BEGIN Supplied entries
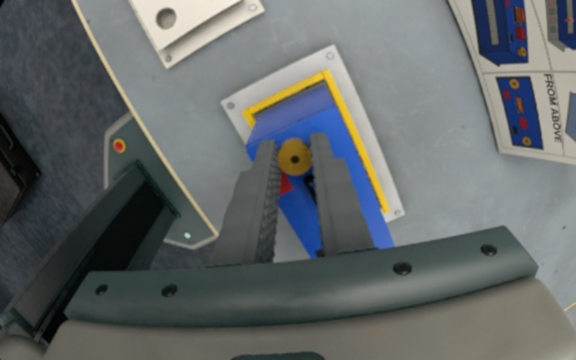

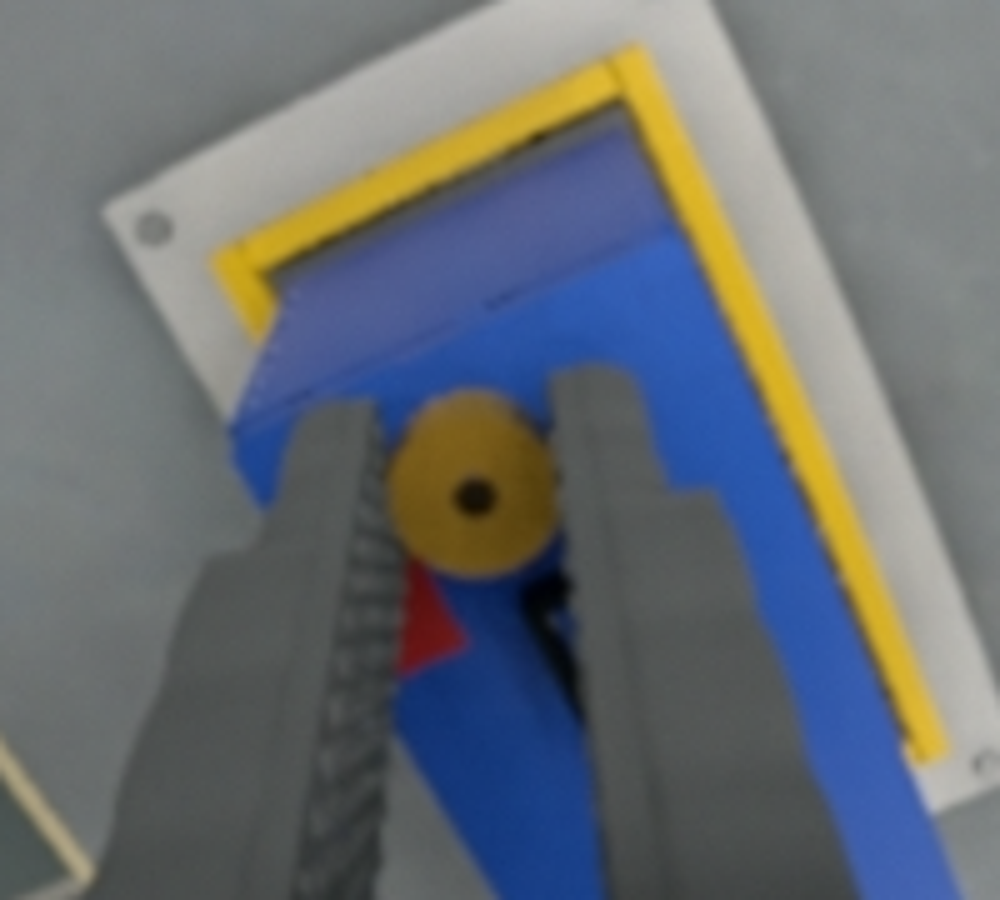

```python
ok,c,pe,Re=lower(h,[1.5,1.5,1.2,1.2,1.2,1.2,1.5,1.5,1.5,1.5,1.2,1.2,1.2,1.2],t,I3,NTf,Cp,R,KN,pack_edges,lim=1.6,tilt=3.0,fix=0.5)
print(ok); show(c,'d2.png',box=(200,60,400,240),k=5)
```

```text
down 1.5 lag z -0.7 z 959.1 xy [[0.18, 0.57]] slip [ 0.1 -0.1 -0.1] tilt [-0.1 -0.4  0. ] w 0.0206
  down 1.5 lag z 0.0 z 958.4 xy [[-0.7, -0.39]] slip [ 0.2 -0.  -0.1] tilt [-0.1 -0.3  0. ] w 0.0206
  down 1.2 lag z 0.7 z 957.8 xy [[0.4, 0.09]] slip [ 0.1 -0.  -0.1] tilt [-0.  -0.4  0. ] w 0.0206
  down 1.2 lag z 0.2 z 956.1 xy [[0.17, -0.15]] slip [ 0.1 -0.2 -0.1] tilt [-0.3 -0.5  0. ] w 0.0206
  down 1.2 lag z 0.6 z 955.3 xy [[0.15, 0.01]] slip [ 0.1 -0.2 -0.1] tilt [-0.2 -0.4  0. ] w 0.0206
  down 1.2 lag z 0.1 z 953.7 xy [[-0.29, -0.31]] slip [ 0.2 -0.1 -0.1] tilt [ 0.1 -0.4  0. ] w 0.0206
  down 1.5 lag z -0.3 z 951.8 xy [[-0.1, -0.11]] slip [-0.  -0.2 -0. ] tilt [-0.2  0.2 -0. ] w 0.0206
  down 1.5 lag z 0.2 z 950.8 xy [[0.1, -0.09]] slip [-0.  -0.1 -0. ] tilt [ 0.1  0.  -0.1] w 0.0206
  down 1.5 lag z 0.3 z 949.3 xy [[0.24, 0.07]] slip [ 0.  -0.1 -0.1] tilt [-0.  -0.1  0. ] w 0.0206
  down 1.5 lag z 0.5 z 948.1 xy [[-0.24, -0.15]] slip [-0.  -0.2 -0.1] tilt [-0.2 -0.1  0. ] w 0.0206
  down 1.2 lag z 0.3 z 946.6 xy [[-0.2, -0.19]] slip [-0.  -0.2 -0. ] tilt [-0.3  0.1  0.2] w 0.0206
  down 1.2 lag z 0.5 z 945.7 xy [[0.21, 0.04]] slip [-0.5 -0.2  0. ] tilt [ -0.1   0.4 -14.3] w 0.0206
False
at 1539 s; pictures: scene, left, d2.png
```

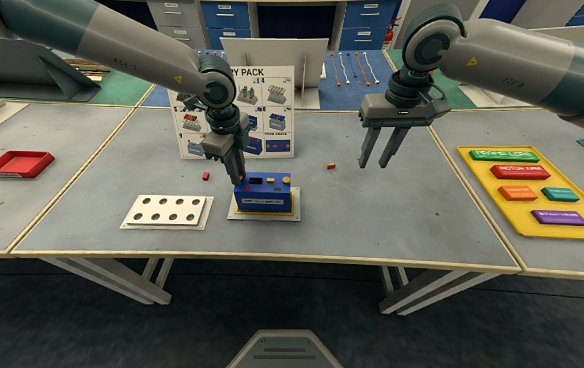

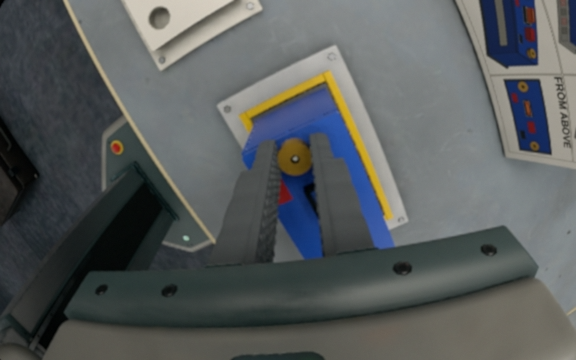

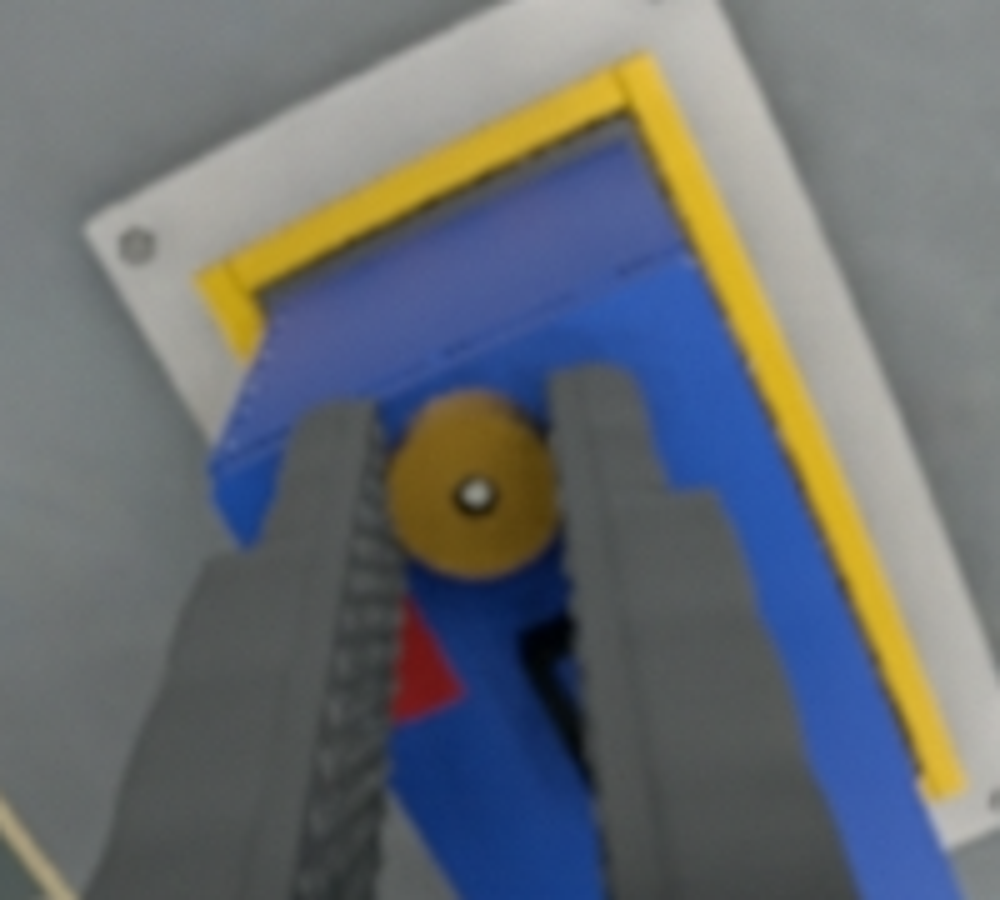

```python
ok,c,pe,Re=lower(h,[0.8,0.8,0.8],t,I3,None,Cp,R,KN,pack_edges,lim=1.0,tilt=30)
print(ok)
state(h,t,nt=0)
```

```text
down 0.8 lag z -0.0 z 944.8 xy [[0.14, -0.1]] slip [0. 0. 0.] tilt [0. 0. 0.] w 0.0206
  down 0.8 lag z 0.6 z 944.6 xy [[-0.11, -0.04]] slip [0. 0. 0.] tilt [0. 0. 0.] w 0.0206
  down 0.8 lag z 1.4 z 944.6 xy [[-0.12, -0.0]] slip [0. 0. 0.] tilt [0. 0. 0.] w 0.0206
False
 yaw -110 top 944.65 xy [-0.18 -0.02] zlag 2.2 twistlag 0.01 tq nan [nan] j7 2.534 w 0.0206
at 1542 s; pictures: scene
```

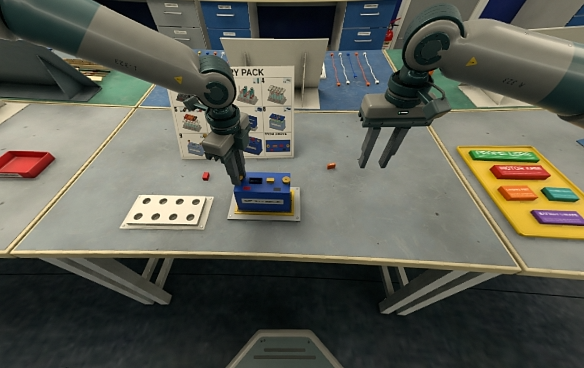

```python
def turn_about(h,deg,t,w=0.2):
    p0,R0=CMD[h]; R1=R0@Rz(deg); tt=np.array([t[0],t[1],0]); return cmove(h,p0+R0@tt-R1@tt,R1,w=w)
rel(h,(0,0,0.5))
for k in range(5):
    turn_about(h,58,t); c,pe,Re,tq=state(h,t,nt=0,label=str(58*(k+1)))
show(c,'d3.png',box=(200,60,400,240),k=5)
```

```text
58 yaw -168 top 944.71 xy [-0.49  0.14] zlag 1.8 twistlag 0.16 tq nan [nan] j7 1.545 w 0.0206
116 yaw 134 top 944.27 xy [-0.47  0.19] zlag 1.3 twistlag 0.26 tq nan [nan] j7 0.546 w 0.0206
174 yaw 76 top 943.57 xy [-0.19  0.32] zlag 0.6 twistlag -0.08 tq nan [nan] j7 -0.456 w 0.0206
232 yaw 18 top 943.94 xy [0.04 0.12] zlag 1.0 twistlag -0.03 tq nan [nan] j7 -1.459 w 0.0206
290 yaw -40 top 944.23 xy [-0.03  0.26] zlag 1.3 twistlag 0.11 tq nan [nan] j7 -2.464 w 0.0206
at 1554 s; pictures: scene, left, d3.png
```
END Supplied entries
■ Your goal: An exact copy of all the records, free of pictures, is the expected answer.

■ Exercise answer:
```python
ok,c,pe,Re=lower(h,[1.5,1.5,1.2,1.2,1.2,1.2,1.5,1.5,1.5,1.5,1.2,1.2,1.2,1.2],t,I3,NTf,Cp,R,KN,pack_edges,lim=1.6,tilt=3.0,fix=0.5)
print(ok); show(c,'d2.png',box=(200,60,400,240),k=5)
```

```text
down 1.5 lag z -0.7 z 959.1 xy [[0.18, 0.57]] slip [ 0.1 -0.1 -0.1] tilt [-0.1 -0.4  0. ] w 0.0206
  down 1.5 lag z 0.0 z 958.4 xy [[-0.7, -0.39]] slip [ 0.2 -0.  -0.1] tilt [-0.1 -0.3  0. ] w 0.0206
  down 1.2 lag z 0.7 z 957.8 xy [[0.4, 0.09]] slip [ 0.1 -0.  -0.1] tilt [-0.  -0.4  0. ] w 0.0206
  down 1.2 lag z 0.2 z 956.1 xy [[0.17, -0.15]] slip [ 0.1 -0.2 -0.1] tilt [-0.3 -0.5  0. ] w 0.0206
  down 1.2 lag z 0.6 z 955.3 xy [[0.15, 0.01]] slip [ 0.1 -0.2 -0.1] tilt [-0.2 -0.4  0. ] w 0.0206
  down 1.2 lag z 0.1 z 953.7 xy [[-0.29, -0.31]] slip [ 0.2 -0.1 -0.1] tilt [ 0.1 -0.4  0. ] w 0.0206
  down 1.5 lag z -0.3 z 951.8 xy [[-0.1, -0.11]] slip [-0.  -0.2 -0. ] tilt [-0.2  0.2 -0. ] w 0.0206
  down 1.5 lag z 0.2 z 950.8 xy [[0.1, -0.09]] slip [-0.  -0.1 -0. ] tilt [ 0.1  0.  -0.1] w 0.0206
  down 1.5 lag z 0.3 z 949.3 xy [[0.24, 0.07]] slip [ 0.  -0.1 -0.1] tilt [-0.  -0.1  0. ] w 0.0206
  down 1.5 lag z 0.5 z 948.1 xy [[-0.24, -0.15]] slip [-0.  -0.2 -0.1] tilt [-0.2 -0.1  0. ] w 0.0206
  down 1.2 lag z 0.3 z 946.6 xy [[-0.2, -0.19]] slip [-0.  -0.2 -0. ] tilt [-0.3  0.1  0.2] w 0.0206
  down 1.2 lag z 0.5 z 945.7 xy [[0.21, 0.04]] slip [-0.5 -0.2  0. ] tilt [ -0.1   0.4 -14.3] w 0.0206
False
at 1539 s; pictures: scene, left, d2.png
```




```python
ok,c,pe,Re=lower(h,[0.8,0.8,0.8],t,I3,None,Cp,R,KN,pack_edges,lim=1.0,tilt=30)
print(ok)
state(h,t,nt=0)
```

```text
down 0.8 lag z -0.0 z 944.8 xy [[0.14, -0.1]] slip [0. 0. 0.] tilt [0. 0. 0.] w 0.0206
  down 0.8 lag z 0.6 z 944.6 xy [[-0.11, -0.04]] slip [0. 0. 0.] tilt [0. 0. 0.] w 0.0206
  down 0.8 lag z 1.4 z 944.6 xy [[-0.12, -0.0]] slip [0. 0. 0.] tilt [0. 0. 0.] w 0.0206
False
 yaw -110 top 944.65 xy [-0.18 -0.02] zlag 2.2 twistlag 0.01 tq nan [nan] j7 2.534 w 0.0206
at 1542 s; pictures: scene
```


```python
def turn_about(h,deg,t,w=0.2):
    p0,R0=CMD[h]; R1=R0@Rz(deg); tt=np.array([t[0],t[1],0]); return cmove(h,p0+R0@tt-R1@tt,R1,w=w)
rel(h,(0,0,0.5))
for k in range(5):
    turn_about(h,58,t); c,pe,Re,tq=state(h,t,nt=0,label=str(58*(k+1)))
show(c,'d3.png',box=(200,60,400,240),k=5)
```

```text
58 yaw -168 top 944.71 xy [-0.49  0.14] zlag 1.8 twistlag 0.16 tq nan [nan] j7 1.545 w 0.0206
116 yaw 134 top 944.27 xy [-0.47  0.19] zlag 1.3 twistlag 0.26 tq nan [nan] j7 0.546 w 0.0206
174 yaw 76 top 943.57 xy [-0.19  0.32] zlag 0.6 twistlag -0.08 tq nan [nan] j7 -0.456 w 0.0206
232 yaw 18 top 943.94 xy [0.04 0.12] zlag 1.0 twistlag -0.03 tq nan [nan] j7 -1.459 w 0.0206
290 yaw -40 top 944.23 xy [-0.03  0.26] zlag 1.3 twistlag 0.11 tq nan [nan] j7 -2.464 w 0.0206
at 1554 s; pictures: scene, left, d3.png
```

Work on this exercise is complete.